Ministro aliado de la comunidad LGBT+ es presidente de la SCJN

Conoce a Arturo Zaldívar, el ministro aliado de la comunidad LGBT+ que ahora es presidente de la SCJN.

Con más de nueve años de experiencia, el queretano y egresado de la Escuela Libre de Derecho, el ministro Arturo Zaldívar fue electo como presidente de la Suprema Corte de Justicia de la Nación (SCJN) y del Consejo de la Judicatura Federal (CJF) para el periodo 2019-2022. El también doctor en Derecho por la Universidad Nacional Autónoma de México se ha destacado como un gran aliado de la comunidad LGBT+.

Zaldívar puede contarse como uno de los ministros más progresistas que la corte haya tenido, aun cuando fue nominado por el mismo Felipe Calderón en 2009 a tomar el lugar del entonces presidente de la Suprema Corte, Genaro David Góngora Pimentel. En 2015, Arturo Zaldívar propuso legalizar cultivo, transporte y consumo de marihuana con fines lúdicos o recreativos, pues aseguró que su prohibición va contra el libre desarrollo de la personalidad.

También, en 2016, interpuso un proyecto de amparo en el que proponía declarar la inconstitucionalidad del “delito” del aborto.

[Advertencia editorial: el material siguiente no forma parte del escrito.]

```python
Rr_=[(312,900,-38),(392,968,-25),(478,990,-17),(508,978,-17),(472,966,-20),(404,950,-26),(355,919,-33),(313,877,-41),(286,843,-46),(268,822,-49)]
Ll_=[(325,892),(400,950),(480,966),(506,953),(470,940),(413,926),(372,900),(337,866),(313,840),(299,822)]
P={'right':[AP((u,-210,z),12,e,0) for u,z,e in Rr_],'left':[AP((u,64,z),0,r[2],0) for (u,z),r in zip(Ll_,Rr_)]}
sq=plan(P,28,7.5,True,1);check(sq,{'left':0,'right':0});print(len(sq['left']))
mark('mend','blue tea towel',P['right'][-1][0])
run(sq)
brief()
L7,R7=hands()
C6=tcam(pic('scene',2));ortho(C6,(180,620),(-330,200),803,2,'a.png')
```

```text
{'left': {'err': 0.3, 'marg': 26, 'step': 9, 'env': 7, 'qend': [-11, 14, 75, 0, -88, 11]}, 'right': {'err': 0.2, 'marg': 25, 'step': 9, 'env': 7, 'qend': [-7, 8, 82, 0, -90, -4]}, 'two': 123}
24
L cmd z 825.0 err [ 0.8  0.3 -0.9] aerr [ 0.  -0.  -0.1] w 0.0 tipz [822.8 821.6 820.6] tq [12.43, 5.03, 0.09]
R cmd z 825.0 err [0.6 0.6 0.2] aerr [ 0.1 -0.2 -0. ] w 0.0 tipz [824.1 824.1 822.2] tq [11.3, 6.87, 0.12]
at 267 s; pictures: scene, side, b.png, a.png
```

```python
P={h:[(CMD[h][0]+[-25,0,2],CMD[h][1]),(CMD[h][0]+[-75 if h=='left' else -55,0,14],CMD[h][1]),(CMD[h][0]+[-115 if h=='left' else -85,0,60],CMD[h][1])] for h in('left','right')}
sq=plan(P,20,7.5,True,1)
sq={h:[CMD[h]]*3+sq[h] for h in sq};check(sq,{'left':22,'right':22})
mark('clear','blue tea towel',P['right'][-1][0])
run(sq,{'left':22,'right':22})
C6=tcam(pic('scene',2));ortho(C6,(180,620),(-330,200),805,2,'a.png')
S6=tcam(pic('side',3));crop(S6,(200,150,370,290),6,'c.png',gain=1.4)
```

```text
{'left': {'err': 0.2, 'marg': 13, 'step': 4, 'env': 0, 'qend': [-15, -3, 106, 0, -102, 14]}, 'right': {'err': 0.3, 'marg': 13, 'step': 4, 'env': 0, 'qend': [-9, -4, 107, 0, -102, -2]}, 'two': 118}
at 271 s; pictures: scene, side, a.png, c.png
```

¿Por qué Arturo Zaldívar es una aliado de la comunidad LGBT+?

En cuanto a los Derechos Humanos de la comunidad LGBT+, ha defendido que la Constitución protege todo tipo de familia y prohíbe discriminar por motivo de orientación sexual e identidad de género. De igual manera, se ha postulado a favor de la adopción por parte de parejas del mismo sexo, asegurando que ello vela por el interés mayor del menor.

En octubre de 2018, apoyó el proyecto de la ministra Norma Lucía Piña Hernández, quien propuso amparar a una mujer trans originaria de Veracruz a la que se le negó un acta de nacimiento con su nueva identidad, resolución que beneficiará a las personas transgénero que demanden su cambio de identidad legal en el resto del país.

Notablemente en torno al tema de los discursos de odio, en una de sus columnas en 2017 en Milenio escribió:

“No obstante, la libertad de expresión tiene un límite claro en el lenguaje discriminatorio y, fundamentalmente, en el discurso de odio. Dichos discursos —los cuales van mucho más allá de lo políticamente incorrecto— constituyen categorías de expresión ofensivas u oprobiosas con las que se descalifica a determinadas personas con motivo de su origen étnico o nacional, género, discapacidades, condición social, religión u orientación sexual, pero en el caso del discurso de odio, se añade un elemento de provocación y fomento del rechazo hacia un grupo social; un deliberado ánimo de menospreciar, encaminado a generar un clima de hostilidad, susceptible de concretarse en espacios de impunidad para las conductas violentas.”

Sin lugar a dudas, el ministro Zaldívar será un gran contrapeso con el Congreso y la Presidencia en temas que a todos preocupan en torno a la lucha contra la corrupción y con las estrategias de austeridad, que han sido parte de su plataforma desde hace mucho. Y será un gran complemento con el enfoque progresista de la Cuarta Transformación, sin perder la independencia que requiere la separación de poderes.